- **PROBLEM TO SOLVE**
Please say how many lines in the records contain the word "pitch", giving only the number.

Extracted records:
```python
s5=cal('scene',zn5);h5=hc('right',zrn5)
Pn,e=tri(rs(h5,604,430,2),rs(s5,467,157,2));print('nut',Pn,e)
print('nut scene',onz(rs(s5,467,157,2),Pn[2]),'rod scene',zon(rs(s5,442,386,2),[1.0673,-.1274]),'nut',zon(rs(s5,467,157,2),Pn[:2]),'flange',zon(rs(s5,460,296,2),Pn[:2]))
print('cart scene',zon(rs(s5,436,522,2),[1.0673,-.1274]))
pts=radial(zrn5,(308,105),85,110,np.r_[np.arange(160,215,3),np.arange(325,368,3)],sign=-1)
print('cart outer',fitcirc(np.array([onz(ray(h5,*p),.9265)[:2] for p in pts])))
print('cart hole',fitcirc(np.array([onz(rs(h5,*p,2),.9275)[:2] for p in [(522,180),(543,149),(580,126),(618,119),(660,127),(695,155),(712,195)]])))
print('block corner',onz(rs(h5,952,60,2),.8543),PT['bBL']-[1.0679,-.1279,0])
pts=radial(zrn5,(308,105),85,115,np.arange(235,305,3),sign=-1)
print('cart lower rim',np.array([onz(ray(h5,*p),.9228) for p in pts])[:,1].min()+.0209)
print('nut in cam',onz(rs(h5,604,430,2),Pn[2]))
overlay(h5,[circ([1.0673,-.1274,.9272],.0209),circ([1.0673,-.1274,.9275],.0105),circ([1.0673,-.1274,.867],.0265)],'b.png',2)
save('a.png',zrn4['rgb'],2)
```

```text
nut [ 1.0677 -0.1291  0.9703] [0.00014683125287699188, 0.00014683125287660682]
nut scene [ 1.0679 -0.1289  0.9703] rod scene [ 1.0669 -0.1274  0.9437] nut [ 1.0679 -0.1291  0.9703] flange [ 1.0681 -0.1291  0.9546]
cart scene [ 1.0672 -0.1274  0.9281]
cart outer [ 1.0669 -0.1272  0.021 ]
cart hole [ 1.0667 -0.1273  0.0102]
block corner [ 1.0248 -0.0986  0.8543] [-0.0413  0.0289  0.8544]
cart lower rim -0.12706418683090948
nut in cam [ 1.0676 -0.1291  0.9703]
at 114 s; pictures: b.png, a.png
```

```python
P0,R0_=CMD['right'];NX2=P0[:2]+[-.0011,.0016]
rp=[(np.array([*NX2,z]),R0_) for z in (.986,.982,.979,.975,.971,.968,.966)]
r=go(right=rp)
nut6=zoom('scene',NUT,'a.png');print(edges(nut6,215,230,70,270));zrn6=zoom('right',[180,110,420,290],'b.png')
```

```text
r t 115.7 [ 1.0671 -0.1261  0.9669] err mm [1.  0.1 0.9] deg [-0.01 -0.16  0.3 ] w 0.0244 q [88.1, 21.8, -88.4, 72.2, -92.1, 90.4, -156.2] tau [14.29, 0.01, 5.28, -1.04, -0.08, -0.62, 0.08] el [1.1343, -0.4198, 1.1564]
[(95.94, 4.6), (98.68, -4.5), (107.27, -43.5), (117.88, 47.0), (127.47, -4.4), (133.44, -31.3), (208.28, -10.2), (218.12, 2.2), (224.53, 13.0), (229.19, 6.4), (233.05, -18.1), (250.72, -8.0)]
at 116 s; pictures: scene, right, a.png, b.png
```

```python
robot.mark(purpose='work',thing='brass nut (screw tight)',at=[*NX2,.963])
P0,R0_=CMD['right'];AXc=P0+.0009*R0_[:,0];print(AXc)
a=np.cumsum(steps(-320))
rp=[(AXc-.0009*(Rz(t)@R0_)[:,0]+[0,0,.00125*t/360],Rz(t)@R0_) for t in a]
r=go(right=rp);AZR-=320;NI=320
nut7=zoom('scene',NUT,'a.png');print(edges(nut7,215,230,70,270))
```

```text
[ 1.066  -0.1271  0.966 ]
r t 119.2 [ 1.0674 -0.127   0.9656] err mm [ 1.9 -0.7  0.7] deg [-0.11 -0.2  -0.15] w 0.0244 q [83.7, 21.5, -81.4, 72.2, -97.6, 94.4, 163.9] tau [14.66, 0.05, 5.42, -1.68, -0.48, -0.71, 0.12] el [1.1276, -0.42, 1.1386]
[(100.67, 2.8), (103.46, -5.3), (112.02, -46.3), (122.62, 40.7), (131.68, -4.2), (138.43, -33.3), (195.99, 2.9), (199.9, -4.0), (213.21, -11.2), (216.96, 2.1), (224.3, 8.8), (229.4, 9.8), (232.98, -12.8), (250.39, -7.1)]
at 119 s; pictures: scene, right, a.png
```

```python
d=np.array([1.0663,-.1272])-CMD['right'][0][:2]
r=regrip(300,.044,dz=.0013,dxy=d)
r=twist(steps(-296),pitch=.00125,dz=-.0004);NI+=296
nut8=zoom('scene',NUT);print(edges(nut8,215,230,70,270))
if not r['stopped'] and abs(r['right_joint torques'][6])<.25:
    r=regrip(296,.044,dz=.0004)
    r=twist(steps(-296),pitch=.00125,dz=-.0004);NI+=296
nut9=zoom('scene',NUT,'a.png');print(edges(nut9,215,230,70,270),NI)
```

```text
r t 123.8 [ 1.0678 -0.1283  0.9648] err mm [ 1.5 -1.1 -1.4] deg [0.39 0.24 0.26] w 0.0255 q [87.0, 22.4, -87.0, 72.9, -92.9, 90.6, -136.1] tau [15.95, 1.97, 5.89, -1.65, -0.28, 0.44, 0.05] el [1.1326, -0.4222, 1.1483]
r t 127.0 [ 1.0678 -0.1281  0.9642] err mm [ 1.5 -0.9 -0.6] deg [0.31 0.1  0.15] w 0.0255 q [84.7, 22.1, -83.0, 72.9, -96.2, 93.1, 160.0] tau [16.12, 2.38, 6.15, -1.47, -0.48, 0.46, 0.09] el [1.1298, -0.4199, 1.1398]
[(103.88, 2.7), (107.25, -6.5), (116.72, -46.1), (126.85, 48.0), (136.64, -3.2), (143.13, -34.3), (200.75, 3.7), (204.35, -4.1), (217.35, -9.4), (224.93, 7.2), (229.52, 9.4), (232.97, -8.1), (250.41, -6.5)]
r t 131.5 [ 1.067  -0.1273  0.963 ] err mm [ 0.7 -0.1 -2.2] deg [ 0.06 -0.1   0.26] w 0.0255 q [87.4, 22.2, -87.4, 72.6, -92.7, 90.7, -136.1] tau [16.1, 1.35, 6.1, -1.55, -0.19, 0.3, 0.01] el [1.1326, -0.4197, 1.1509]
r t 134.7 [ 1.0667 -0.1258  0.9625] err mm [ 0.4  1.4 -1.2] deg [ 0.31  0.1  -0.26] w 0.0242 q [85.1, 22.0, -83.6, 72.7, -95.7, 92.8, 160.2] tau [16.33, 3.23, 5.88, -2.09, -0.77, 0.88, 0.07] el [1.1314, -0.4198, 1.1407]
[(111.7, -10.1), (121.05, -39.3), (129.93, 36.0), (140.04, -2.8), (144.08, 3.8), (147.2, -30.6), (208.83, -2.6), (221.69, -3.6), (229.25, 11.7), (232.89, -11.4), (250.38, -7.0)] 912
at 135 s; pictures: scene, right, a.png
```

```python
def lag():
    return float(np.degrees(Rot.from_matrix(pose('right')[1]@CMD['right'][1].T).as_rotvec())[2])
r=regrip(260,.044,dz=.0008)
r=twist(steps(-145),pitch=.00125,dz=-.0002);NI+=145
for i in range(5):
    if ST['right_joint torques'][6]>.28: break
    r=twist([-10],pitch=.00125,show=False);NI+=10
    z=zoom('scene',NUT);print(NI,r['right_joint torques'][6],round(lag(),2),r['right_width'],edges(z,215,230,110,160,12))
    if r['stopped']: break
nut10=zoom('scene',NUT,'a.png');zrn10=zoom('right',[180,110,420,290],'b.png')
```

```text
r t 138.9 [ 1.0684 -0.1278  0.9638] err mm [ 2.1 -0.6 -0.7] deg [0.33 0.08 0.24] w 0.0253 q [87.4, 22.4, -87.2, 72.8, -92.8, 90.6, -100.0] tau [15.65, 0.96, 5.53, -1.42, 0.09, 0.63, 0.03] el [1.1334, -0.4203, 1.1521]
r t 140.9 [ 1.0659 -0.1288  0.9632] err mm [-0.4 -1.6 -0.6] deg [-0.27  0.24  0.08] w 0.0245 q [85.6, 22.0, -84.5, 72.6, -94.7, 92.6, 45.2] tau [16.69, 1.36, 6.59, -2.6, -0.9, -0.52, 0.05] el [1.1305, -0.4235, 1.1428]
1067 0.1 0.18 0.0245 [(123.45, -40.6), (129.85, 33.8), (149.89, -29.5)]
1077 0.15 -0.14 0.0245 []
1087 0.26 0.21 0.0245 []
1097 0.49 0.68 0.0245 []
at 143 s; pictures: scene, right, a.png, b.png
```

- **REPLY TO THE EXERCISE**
4